The thing to do was to make a clean sweep. The soft men he had carefully weeded out of his command. The men who remained were chosen cut-throats. They were the riff-raff of the frontier—thieves, sharpsters, man-killers who he had gathered up and of whom he had robbed the gallows to fill out the numbers of his command. If there were a few honorable natures remaining, they would be carried away by the example of the rest, when it came to the final pinch. And he expected to kill man, woman, and child, when he stormed the Cheyenne camp.
First, however, there would be long, sweet days of peace and plenty in the soldier lines, while the Indians gradually starved. The red men had neither the skill nor the nerves to endure a siege. Their ammunition would soon be spent. And their hearts would wither faster than their bodies. Every day, they would send out deputations begging for terms. The women would come screaming for mercy.

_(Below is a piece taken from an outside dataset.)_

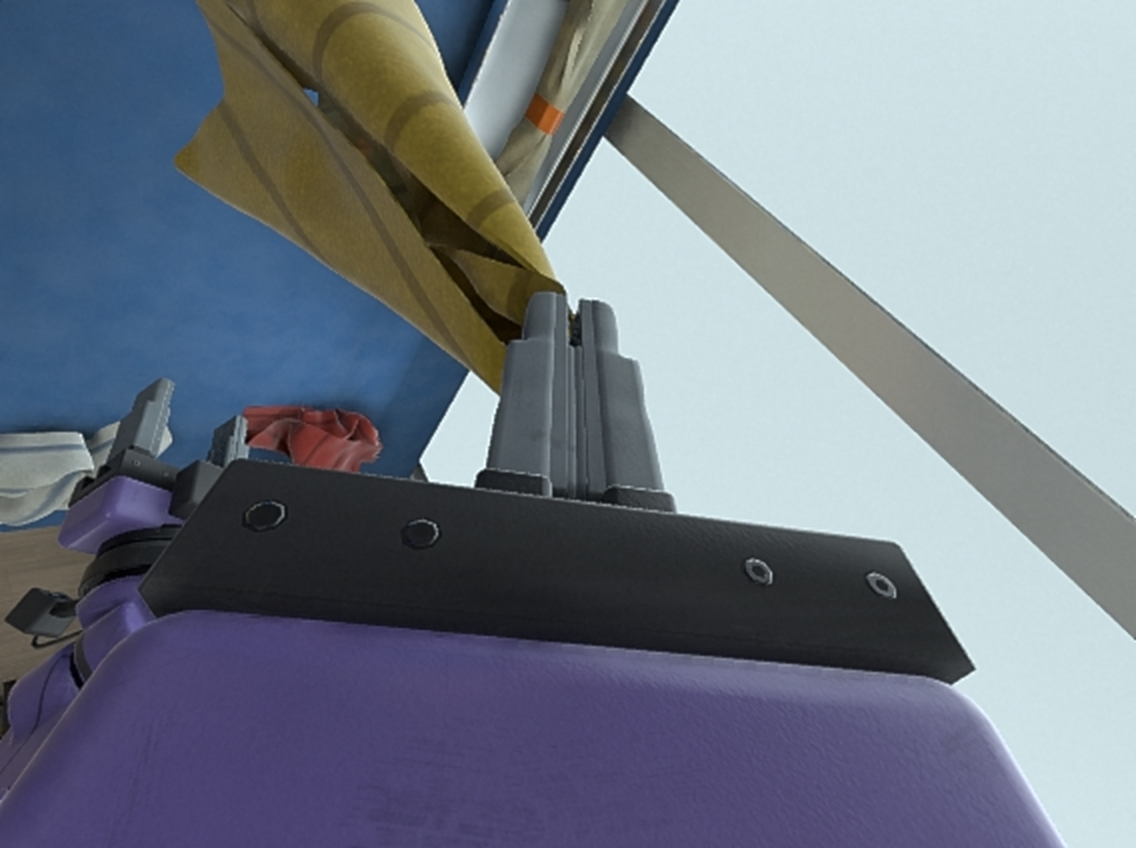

But the major would drive them back again. He hated the Indians, one and all, with the hatred of a conqueror and with the passionate aversion of one race for another. Above all, he saw ways of torturing this battle into the fairest flower of his fame.
No wonder that the major, filled with these prospects, was still awake when the first fruits of his victory were brought to him in the person of the escaped thief, Bill Tenney.
The major was sitting at his little portable desk, drawing up a first draft of the long lie that he would write to Washington. The light from the small lantern was not bright, but his eager mind did not need comfort at a time like this, when his shoulders were already being weighted with the insignia of a general. For after such a deed had been reported, it could not be long before the statesmen who chewed tobacco in the capital city would reward him with that which he desired.